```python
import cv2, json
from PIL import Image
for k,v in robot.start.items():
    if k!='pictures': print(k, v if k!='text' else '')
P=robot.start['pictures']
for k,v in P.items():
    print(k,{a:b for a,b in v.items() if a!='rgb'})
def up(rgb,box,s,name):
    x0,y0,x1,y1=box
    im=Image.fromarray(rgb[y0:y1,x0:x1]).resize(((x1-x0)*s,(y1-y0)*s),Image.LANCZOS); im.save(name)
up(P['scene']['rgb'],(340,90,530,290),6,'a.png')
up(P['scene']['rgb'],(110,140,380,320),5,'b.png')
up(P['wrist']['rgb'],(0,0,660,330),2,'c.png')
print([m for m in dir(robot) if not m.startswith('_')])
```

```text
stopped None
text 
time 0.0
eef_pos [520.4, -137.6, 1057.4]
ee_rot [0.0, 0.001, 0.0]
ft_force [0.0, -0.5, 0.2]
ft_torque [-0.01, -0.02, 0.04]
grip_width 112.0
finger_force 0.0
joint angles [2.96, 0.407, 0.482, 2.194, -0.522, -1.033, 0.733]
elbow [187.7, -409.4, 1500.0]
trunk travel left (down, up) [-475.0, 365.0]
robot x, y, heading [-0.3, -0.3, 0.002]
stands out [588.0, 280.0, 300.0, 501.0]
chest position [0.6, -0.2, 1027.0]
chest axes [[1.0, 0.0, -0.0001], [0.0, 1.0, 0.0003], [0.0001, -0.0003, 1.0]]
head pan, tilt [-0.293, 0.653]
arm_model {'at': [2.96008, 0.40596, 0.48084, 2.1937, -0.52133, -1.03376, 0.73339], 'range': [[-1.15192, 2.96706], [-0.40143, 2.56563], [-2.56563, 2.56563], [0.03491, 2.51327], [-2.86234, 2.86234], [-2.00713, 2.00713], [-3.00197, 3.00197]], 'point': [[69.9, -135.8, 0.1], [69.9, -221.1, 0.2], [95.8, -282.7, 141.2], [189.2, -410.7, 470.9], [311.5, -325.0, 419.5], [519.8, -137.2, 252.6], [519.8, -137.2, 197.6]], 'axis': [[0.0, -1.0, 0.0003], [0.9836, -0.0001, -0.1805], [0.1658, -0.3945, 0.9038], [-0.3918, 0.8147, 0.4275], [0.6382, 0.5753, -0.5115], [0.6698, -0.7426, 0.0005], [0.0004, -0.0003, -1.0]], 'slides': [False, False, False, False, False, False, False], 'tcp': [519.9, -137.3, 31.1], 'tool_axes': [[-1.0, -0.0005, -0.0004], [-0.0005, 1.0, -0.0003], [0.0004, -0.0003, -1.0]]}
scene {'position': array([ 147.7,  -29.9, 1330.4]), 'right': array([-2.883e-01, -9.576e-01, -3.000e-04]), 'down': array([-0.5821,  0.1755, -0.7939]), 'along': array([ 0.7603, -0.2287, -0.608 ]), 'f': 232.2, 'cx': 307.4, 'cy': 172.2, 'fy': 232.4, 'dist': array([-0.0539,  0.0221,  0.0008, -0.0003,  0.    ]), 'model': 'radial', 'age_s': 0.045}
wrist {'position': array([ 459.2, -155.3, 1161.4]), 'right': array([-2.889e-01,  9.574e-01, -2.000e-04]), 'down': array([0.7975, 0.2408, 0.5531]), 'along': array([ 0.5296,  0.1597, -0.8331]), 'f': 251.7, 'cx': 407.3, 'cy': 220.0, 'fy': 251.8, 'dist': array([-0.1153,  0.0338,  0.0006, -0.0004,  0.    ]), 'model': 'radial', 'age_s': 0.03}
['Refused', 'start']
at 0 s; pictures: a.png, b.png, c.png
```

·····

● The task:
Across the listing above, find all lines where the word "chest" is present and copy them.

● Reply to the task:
chest position [0.6, -0.2, 1027.0]
chest axes [[1.0, 0.0, -0.0001], [0.0, 1.0, 0.0003], [0.0001, -0.0003, 1.0]]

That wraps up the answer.